Robertory heads the disaster services technology group at the American Red Cross. It’s his job to make sure Red Cross aid workers have the on-site technology they need to do their jobs, even when a hurricane takes out everything else.
“When most people go to an IT person and talk about disaster, they’re picking up servers and running away. We’re doing just the opposite. We’re taking equipment into the disasters where infrastructure is the worst,” he says.
Robertory has an unusual talent in a profession where practitioners often talk about multi-year deployments — he can build and dismantle an entire IT department on the fly.
“We assume there’s no infrastructure, [so we ask], how can we get soup to nuts done?” he says.
Robertory and other IT executives who work in similar circumstances say the temporary nature of their operations forces them to focus on the essentials — the systems that their organisations need most in order to be as efficient and effective as possible. Their lessons on how to run successful IT shops in extraordinary situations can be applied in even the most ordinary of conditions.
Boxed and ready
For Robertory, focusing on the essentials means quickly delivering the equipment and connectivity that aid workers need. Sometimes, like in the case of Hurricane Sandy, he knows up to a week in advance that his services will be required, even if he doesn’t know exactly where they’ll land. Other times, he has no warning.
Either way, he’s ready to deliver everything from Windows laptops to networking gear. “Anything that you’d see in a normal office environment we have boxed up in ruggedised cases ready to go,” he says.

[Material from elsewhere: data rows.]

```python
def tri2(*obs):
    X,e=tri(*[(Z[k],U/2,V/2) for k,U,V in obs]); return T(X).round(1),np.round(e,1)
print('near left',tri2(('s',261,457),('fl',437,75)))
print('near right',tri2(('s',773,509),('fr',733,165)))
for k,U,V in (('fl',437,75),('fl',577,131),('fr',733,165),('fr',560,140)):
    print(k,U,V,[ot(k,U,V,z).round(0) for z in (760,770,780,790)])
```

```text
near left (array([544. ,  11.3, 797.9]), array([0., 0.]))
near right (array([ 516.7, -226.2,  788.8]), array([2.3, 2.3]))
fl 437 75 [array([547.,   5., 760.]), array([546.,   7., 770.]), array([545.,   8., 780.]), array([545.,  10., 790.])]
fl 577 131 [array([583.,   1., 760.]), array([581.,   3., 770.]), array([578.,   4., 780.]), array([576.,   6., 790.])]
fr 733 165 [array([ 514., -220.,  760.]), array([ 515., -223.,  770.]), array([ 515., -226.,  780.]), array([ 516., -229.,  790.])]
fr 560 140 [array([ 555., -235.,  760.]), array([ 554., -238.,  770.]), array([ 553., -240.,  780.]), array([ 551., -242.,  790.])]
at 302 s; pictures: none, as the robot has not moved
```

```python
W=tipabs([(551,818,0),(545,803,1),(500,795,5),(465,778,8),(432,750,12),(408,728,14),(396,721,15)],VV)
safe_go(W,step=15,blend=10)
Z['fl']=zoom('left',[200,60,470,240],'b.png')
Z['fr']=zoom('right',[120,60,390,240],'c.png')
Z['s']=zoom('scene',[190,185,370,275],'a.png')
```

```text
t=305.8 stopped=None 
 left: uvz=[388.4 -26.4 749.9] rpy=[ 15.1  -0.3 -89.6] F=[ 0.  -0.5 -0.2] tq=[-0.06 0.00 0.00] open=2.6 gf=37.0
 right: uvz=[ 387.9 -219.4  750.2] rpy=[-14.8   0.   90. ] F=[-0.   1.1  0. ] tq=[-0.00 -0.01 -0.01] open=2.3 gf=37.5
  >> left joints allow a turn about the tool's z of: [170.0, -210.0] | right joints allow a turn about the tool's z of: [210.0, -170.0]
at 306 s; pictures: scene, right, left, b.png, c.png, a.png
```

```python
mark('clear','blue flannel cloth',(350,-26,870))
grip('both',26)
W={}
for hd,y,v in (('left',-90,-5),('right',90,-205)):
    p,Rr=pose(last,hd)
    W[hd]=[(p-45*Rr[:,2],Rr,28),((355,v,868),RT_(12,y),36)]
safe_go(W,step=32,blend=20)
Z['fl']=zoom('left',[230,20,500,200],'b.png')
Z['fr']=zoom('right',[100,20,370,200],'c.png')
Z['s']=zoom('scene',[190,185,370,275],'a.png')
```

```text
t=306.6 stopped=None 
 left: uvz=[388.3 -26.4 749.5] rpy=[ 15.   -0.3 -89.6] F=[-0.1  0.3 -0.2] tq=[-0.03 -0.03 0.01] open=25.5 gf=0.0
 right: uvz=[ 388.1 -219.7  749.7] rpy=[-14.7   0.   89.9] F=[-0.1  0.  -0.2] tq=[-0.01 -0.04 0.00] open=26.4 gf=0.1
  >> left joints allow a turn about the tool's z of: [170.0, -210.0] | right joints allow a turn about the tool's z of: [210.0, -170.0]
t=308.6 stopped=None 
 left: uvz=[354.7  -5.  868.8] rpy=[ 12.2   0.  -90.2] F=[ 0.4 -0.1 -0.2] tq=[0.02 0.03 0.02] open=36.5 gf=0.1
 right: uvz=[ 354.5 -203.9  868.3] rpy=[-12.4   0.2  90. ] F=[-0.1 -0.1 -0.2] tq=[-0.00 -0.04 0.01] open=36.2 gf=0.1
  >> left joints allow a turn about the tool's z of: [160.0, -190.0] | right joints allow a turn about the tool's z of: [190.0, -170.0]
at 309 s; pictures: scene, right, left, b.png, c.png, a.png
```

Robertory keeps a mix of technologies in the cases to ensure that his teams can get something up and running fast. If land line phones don’t work, for example, they can go with cellular or satellite. As part of this modular approach, he adds new technologies that seem to make sense while retaining those that have performed well in the past.
The cases are shipped to disaster zones, where volunteers who make up Robertory’s on-the-ground IT teams set up shop. In the Hurricane Sandy response effort, volunteers built the IT infrastructure at a staging area in White Plains, New York, and used satellite communications until they had data circuits pulled in. The set-up was later moved to a vacant floor in a Manhattan building, where the Red Cross could use the existing network infrastructure.
The equipment comes with detailed instructions for volunteers to follow. Robertory says the goal is to have a clear, concise plan so volunteers don’t get bogged down. “We have a 15-minute rule. If it takes you more than 15 minutes to figure something out, ask for help or [work on another piece of equipment]. We just keep moving. That’s one of the secrets to our success,” he says.